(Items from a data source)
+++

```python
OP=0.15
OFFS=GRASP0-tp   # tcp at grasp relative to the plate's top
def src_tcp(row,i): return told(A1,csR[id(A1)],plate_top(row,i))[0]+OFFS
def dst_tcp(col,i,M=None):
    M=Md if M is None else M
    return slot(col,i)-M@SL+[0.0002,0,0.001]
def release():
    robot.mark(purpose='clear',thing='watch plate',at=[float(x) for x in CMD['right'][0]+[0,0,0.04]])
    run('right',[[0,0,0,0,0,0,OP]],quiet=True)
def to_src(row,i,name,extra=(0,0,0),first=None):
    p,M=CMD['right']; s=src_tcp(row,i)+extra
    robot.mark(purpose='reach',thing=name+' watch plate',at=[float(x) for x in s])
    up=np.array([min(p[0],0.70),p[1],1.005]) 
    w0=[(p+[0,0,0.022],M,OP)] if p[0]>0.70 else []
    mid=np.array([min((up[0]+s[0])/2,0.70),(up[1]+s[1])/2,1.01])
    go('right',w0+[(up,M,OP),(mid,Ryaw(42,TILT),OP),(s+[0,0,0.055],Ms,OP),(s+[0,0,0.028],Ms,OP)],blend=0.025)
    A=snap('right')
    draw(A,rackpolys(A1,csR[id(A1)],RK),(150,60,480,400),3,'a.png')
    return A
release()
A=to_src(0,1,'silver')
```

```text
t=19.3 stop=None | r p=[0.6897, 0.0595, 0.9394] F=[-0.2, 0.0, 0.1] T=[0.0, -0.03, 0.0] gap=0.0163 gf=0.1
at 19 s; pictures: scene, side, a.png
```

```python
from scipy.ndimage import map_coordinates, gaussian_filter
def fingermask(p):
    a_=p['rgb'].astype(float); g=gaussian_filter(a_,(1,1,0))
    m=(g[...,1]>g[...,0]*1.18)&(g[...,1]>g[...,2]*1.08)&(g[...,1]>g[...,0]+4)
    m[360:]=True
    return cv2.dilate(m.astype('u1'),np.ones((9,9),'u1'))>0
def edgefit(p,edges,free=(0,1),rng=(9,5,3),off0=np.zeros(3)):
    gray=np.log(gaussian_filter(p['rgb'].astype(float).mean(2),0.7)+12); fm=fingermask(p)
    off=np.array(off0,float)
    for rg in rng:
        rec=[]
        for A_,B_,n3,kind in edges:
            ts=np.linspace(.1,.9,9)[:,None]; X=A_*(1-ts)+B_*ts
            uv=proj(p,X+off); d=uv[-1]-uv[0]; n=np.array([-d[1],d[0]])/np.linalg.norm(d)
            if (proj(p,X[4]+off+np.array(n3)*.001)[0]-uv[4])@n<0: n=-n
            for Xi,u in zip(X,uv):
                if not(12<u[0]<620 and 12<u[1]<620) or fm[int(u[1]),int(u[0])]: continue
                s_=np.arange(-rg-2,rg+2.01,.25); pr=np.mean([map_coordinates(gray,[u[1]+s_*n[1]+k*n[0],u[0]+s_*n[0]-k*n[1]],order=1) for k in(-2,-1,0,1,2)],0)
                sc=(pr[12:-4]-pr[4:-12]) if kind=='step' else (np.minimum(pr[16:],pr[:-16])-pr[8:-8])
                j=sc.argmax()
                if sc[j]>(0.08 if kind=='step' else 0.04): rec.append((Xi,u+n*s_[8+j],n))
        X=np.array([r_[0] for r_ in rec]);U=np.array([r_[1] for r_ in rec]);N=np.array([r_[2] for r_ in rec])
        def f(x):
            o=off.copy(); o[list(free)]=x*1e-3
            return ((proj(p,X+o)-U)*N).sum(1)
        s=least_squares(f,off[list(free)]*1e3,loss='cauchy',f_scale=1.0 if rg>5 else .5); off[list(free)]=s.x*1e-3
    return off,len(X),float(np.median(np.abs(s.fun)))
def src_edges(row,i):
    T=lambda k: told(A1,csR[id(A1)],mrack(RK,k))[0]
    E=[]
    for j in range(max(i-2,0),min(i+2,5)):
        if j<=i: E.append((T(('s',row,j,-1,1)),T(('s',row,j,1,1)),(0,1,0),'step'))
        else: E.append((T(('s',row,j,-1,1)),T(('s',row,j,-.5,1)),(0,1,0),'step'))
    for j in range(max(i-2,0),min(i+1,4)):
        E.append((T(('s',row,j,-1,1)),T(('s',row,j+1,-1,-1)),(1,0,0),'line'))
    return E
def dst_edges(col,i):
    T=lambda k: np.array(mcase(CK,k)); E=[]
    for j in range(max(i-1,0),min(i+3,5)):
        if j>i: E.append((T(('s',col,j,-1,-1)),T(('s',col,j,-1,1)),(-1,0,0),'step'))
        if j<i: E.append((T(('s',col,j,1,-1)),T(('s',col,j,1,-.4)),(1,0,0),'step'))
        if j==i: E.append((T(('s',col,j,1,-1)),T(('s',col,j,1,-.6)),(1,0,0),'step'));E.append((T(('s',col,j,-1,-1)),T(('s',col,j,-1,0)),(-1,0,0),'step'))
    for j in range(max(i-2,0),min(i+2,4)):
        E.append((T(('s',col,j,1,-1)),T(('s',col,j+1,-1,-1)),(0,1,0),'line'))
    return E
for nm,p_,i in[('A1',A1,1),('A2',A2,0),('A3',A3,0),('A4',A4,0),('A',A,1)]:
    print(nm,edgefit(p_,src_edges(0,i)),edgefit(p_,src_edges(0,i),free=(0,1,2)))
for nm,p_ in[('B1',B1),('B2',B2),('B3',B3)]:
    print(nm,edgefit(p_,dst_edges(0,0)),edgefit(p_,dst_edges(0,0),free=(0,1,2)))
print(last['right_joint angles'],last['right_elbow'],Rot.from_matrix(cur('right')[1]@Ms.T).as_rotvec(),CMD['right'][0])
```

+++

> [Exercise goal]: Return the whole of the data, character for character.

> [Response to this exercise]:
```python
OP=0.15
OFFS=GRASP0-tp   # tcp at grasp relative to the plate's top
def src_tcp(row,i): return told(A1,csR[id(A1)],plate_top(row,i))[0]+OFFS
def dst_tcp(col,i,M=None):
    M=Md if M is None else M
    return slot(col,i)-M@SL+[0.0002,0,0.001]
def release():
    robot.mark(purpose='clear',thing='watch plate',at=[float(x) for x in CMD['right'][0]+[0,0,0.04]])
    run('right',[[0,0,0,0,0,0,OP]],quiet=True)
def to_src(row,i,name,extra=(0,0,0),first=None):
    p,M=CMD['right']; s=src_tcp(row,i)+extra
    robot.mark(purpose='reach',thing=name+' watch plate',at=[float(x) for x in s])
    up=np.array([min(p[0],0.70),p[1],1.005]) 
    w0=[(p+[0,0,0.022],M,OP)] if p[0]>0.70 else []
    mid=np.array([min((up[0]+s[0])/2,0.70),(up[1]+s[1])/2,1.01])
    go('right',w0+[(up,M,OP),(mid,Ryaw(42,TILT),OP),(s+[0,0,0.055],Ms,OP),(s+[0,0,0.028],Ms,OP)],blend=0.025)
    A=snap('right')
    draw(A,rackpolys(A1,csR[id(A1)],RK),(150,60,480,400),3,'a.png')
    return A
release()
A=to_src(0,1,'silver')
```

```text
t=19.3 stop=None | r p=[0.6897, 0.0595, 0.9394] F=[-0.2, 0.0, 0.1] T=[0.0, -0.03, 0.0] gap=0.0163 gf=0.1
at 19 s; pictures: scene, side, a.png
```

```python
from scipy.ndimage import map_coordinates, gaussian_filter
def fingermask(p):
    a_=p['rgb'].astype(float); g=gaussian_filter(a_,(1,1,0))
    m=(g[...,1]>g[...,0]*1.18)&(g[...,1]>g[...,2]*1.08)&(g[...,1]>g[...,0]+4)
    m[360:]=True
    return cv2.dilate(m.astype('u1'),np.ones((9,9),'u1'))>0
def edgefit(p,edges,free=(0,1),rng=(9,5,3),off0=np.zeros(3)):
    gray=np.log(gaussian_filter(p['rgb'].astype(float).mean(2),0.7)+12); fm=fingermask(p)
    off=np.array(off0,float)
    for rg in rng:
        rec=[]
        for A_,B_,n3,kind in edges:
            ts=np.linspace(.1,.9,9)[:,None]; X=A_*(1-ts)+B_*ts
            uv=proj(p,X+off); d=uv[-1]-uv[0]; n=np.array([-d[1],d[0]])/np.linalg.norm(d)
            if (proj(p,X[4]+off+np.array(n3)*.001)[0]-uv[4])@n<0: n=-n
            for Xi,u in zip(X,uv):
                if not(12<u[0]<620 and 12<u[1]<620) or fm[int(u[1]),int(u[0])]: continue
                s_=np.arange(-rg-2,rg+2.01,.25); pr=np.mean([map_coordinates(gray,[u[1]+s_*n[1]+k*n[0],u[0]+s_*n[0]-k*n[1]],order=1) for k in(-2,-1,0,1,2)],0)
                sc=(pr[12:-4]-pr[4:-12]) if kind=='step' else (np.minimum(pr[16:],pr[:-16])-pr[8:-8])
                j=sc.argmax()
                if sc[j]>(0.08 if kind=='step' else 0.04): rec.append((Xi,u+n*s_[8+j],n))
        X=np.array([r_[0] for r_ in rec]);U=np.array([r_[1] for r_ in rec]);N=np.array([r_[2] for r_ in rec])
        def f(x):
            o=off.copy(); o[list(free)]=x*1e-3
            return ((proj(p,X+o)-U)*N).sum(1)
        s=least_squares(f,off[list(free)]*1e3,loss='cauchy',f_scale=1.0 if rg>5 else .5); off[list(free)]=s.x*1e-3
    return off,len(X),float(np.median(np.abs(s.fun)))
def src_edges(row,i):
    T=lambda k: told(A1,csR[id(A1)],mrack(RK,k))[0]
    E=[]
    for j in range(max(i-2,0),min(i+2,5)):
        if j<=i: E.append((T(('s',row,j,-1,1)),T(('s',row,j,1,1)),(0,1,0),'step'))
        else: E.append((T(('s',row,j,-1,1)),T(('s',row,j,-.5,1)),(0,1,0),'step'))
    for j in range(max(i-2,0),min(i+1,4)):
        E.append((T(('s',row,j,-1,1)),T(('s',row,j+1,-1,-1)),(1,0,0),'line'))
    return E
def dst_edges(col,i):
    T=lambda k: np.array(mcase(CK,k)); E=[]
    for j in range(max(i-1,0),min(i+3,5)):
        if j>i: E.append((T(('s',col,j,-1,-1)),T(('s',col,j,-1,1)),(-1,0,0),'step'))
        if j<i: E.append((T(('s',col,j,1,-1)),T(('s',col,j,1,-.4)),(1,0,0),'step'))
        if j==i: E.append((T(('s',col,j,1,-1)),T(('s',col,j,1,-.6)),(1,0,0),'step'));E.append((T(('s',col,j,-1,-1)),T(('s',col,j,-1,0)),(-1,0,0),'step'))
    for j in range(max(i-2,0),min(i+2,4)):
        E.append((T(('s',col,j,1,-1)),T(('s',col,j+1,-1,-1)),(0,1,0),'line'))
    return E
for nm,p_,i in[('A1',A1,1),('A2',A2,0),('A3',A3,0),('A4',A4,0),('A',A,1)]:
    print(nm,edgefit(p_,src_edges(0,i)),edgefit(p_,src_edges(0,i),free=(0,1,2)))
for nm,p_ in[('B1',B1),('B2',B2),('B3',B3)]:
    print(nm,edgefit(p_,dst_edges(0,0)),edgefit(p_,dst_edges(0,0),free=(0,1,2)))
print(last['right_joint angles'],last['right_elbow'],Rot.from_matrix(cur('right')[1]@Ms.T).as_rotvec(),CMD['right'][0])
```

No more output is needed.